Characters discussing morality


I’ve been playing around with a dark little idea that fills in some backstory detail for the final volume of the Stars Trilogy, which is still far short of its proposed total. The following excerpt is an attempt to throw the light of discourse onto why otherwise cultured and civilised peoples can allow, even rejoice in, terrible things done for their cause. This is a topic which has always fascinated me. See what you think.

“Why did the Gaians insist on using human grown neural cells for their Assault Cyborgs, not artificial neural nets? Why did they have to core out all those millions? Kill all those poor people?”
“Cost. Autonomous neural net manufacturing technology used to be amazingly expensive and glitchy, even as recently as ten years ago. I guess they found it cheaper to just harvest pre grown material for cores. Do the math. A thousand assault units at a hundredth of the cost of a full Biotech AI means you can afford a hundred times as many. Simple. It doesn’t matter that there’s only a twelve percent success rate. To the Gaians that was perfectly acceptable because there were plenty more dissidents where they came from.” Suresh Khan raised a philosophical jet black eyebrow at the newcomer.
“That’s sick. The mere thought makes me want to throw up.”
“Congratulations. That at least proves you’re still human.”
“Considering it was humans that thought it up, that’s not much of a compliment.”
“Not all humans, just a few.”
“That few is too many.”
“You know, it’s amazing how many think that everyone else should think as they do, and given the opportunity would murder millions to make them do so.”
“That’s just cynical rubbish!”
“Look in the mirror and ask yourself the question.”
“Crap!”
“Really?
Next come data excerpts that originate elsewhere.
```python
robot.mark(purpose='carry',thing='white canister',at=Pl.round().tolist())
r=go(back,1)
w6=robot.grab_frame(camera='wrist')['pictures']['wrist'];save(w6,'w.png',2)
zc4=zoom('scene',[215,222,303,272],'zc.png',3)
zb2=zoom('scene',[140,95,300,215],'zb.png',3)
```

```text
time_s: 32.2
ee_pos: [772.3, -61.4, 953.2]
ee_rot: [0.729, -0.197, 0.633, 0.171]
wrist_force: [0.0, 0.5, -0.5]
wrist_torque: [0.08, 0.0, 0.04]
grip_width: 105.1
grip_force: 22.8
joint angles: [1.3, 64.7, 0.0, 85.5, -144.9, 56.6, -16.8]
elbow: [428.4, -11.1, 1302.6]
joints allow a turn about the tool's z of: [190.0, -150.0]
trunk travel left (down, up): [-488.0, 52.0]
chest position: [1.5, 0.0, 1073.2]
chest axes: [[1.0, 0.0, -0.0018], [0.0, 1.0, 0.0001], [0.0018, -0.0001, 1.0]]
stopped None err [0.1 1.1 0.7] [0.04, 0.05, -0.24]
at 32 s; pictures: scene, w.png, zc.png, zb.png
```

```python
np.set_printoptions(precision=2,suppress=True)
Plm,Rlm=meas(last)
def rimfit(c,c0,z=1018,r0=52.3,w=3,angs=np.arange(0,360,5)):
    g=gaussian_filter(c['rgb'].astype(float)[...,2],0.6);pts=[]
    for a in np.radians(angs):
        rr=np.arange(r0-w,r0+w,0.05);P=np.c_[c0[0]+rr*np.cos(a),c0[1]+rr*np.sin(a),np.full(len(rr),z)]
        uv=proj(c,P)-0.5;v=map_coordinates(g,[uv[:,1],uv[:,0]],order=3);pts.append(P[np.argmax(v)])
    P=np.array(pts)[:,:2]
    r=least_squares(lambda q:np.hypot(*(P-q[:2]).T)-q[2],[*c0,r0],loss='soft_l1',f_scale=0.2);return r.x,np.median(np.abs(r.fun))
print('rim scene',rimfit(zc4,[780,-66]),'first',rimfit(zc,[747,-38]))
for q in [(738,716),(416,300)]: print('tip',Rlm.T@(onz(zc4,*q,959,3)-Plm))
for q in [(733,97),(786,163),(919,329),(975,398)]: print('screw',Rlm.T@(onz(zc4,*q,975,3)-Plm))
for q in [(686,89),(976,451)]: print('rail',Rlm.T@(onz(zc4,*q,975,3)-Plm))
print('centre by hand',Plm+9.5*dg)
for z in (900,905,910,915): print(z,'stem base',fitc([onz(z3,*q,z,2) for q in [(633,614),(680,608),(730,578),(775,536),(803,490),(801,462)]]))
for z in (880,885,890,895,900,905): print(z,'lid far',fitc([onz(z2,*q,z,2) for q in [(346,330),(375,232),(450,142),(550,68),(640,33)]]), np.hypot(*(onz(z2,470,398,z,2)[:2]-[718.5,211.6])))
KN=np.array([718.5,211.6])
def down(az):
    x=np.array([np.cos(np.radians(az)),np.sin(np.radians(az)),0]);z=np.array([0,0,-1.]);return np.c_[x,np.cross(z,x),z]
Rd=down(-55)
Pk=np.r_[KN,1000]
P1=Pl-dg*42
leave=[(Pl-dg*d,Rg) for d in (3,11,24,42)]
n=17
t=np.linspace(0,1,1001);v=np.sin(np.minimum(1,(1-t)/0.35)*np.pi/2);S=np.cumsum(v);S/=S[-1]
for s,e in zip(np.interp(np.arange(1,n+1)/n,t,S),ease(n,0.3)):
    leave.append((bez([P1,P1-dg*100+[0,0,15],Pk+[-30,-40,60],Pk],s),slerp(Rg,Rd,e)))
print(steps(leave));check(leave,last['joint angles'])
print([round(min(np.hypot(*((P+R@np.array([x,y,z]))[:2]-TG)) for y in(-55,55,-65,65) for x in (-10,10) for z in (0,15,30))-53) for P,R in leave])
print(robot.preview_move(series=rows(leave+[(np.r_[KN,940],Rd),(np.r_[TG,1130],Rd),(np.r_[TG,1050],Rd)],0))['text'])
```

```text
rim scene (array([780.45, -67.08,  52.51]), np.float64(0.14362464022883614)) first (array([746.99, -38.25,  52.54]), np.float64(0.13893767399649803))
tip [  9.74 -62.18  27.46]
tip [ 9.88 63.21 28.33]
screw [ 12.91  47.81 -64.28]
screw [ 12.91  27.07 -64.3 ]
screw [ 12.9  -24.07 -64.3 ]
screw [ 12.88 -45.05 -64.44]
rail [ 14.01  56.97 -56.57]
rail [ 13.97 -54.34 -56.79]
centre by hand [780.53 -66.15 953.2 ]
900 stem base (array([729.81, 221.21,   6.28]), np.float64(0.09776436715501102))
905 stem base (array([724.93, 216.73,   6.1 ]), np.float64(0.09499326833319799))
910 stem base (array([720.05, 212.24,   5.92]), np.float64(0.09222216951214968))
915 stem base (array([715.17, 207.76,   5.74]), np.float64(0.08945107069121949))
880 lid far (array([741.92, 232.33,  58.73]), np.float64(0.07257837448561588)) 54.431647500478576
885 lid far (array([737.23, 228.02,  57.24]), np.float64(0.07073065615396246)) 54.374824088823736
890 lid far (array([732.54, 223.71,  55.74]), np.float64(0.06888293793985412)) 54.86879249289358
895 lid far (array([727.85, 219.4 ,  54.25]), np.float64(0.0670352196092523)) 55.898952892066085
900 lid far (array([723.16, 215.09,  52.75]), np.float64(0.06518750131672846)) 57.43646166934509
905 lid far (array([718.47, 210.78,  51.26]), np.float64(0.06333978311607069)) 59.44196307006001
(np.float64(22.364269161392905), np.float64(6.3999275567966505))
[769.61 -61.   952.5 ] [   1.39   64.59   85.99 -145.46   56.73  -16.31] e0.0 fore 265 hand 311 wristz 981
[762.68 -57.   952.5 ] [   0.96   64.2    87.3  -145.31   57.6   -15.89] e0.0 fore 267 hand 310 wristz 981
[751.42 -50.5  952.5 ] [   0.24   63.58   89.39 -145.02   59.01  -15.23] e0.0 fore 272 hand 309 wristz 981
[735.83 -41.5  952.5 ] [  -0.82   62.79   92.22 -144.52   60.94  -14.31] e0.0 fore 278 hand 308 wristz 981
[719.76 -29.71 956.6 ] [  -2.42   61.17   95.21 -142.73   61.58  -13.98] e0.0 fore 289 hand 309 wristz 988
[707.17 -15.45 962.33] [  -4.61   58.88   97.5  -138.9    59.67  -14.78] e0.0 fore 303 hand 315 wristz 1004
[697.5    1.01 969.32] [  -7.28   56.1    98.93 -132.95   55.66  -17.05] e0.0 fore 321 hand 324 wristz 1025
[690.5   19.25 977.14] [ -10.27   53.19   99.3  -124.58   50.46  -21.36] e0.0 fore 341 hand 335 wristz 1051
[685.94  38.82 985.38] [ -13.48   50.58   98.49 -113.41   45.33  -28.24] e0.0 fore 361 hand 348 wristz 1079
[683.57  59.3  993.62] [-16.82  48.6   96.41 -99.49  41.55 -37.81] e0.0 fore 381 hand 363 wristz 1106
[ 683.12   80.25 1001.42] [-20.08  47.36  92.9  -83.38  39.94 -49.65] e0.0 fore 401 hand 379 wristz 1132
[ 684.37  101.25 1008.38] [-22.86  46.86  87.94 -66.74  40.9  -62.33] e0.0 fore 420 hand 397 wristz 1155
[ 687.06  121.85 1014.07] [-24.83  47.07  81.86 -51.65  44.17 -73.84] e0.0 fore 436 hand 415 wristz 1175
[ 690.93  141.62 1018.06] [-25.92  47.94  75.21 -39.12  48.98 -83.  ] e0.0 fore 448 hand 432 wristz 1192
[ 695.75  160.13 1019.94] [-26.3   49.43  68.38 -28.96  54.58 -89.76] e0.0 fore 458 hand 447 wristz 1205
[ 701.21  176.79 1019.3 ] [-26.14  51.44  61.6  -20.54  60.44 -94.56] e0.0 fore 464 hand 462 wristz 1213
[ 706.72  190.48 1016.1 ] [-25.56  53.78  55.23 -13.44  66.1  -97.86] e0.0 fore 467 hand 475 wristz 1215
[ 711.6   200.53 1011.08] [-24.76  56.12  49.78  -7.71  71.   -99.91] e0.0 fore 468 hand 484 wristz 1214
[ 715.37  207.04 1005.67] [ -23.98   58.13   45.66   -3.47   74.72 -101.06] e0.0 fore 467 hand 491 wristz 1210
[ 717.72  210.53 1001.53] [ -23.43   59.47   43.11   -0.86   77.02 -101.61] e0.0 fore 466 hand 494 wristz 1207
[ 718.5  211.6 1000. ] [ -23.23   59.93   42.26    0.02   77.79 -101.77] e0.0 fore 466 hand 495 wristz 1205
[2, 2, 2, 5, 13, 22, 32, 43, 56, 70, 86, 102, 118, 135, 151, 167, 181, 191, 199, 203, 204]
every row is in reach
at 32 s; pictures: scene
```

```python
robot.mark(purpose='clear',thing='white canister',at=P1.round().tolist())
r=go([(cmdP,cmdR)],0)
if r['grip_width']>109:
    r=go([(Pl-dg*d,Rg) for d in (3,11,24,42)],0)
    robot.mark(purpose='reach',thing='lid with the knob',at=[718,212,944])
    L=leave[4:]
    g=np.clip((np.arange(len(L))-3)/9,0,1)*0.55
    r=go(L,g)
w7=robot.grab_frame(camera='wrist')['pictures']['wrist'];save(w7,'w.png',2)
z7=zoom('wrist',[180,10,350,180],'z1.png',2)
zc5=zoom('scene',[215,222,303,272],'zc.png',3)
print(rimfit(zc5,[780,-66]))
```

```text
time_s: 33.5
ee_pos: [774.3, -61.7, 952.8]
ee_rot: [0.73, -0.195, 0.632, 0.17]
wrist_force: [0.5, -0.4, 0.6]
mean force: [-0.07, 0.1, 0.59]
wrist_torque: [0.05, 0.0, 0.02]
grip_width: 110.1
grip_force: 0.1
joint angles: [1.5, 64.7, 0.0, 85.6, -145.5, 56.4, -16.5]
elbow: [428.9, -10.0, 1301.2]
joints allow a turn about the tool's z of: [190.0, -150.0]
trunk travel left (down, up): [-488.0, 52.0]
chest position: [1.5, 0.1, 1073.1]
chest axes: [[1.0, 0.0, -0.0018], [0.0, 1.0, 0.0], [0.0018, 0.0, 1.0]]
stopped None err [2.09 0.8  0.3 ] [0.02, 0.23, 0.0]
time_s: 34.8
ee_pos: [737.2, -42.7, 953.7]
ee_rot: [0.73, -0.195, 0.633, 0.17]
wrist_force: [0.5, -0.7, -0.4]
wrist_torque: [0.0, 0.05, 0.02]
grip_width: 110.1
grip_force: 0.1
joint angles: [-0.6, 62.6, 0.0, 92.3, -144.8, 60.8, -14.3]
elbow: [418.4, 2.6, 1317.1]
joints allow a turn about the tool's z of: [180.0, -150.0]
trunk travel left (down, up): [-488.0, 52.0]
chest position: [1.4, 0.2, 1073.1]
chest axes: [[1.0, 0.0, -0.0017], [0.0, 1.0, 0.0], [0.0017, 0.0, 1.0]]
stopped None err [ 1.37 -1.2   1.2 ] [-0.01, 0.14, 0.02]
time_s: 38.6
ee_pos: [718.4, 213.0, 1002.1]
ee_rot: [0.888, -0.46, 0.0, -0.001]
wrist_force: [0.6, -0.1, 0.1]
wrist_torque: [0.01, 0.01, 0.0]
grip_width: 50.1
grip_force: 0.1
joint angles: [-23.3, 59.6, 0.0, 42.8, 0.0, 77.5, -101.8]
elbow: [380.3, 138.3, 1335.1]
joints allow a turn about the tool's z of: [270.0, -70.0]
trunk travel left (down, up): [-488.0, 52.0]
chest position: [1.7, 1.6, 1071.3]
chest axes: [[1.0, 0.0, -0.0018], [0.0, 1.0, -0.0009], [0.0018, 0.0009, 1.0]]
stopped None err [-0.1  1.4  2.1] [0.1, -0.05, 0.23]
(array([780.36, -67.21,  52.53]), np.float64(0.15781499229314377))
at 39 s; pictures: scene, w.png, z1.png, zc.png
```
Aren’t you being a little dishonest now?”
“No.”
“The question is this. Given the opportunity to make what you think is the perfect society. Everything exactly what you want it to be, world peace, everyone living in harmony, who would you be willing to kill or have killed?”
“That’s an unfair question! People don’t have to die for a society to become perfect!”
“No it isn’t unfair. It’s actually just about the fairest question there is. There will always be those with a contrary view, and as putative leader, it is your responsibility to manage societies response. Who and how many are you willing to send to your executioners?”
“No-one!”
“Even if they pose a physical threat to your perfect society? Even if they murder and terrorise at will? I’ll ask you again. How will you kill them, and how many are you willing to kill?”
“Well there’s the people who created the Gaian murder machine. Most of them are dead anyway. There’s also the people who gave the orders for Ahmed to be blown out of the sky.”
“And?”
“The people who did the killing and everyone who approved of it.”
“Good answers. Now where would you stop?”
“I don’t know.”
“Now you know why I disapprove of killing.”
“But, but, you’ve killed more Gaian Borg and soldiers than anyone else I know.”
“Did I say I enjoyed it?”
“No, but you’re the one lecturing me on the morality of killing.”
“Have I ever even suggested killing one of our own people?”
“That’s not the same and you know it! What about him? He’s killed more people than anyone in the history of the world.” A quivering finger pointed at Richard, who briefly glanced at the accusing digit before returning to his studying.
“Now you know that this isn’t what this discussion is about. It’s about how many people are you willing to have killed to get what you want?” Suresh sighed and leaned back for a moment, arms folded. “ One death? Ten? A thousand? Ten million?”
“Now you’re being ridiculous.”
“No. It’s a perfectly valid question. How many, and where do you stop?”

Now if only I could find a way to shoehorn it into the current story. Without sounding contrived, that is.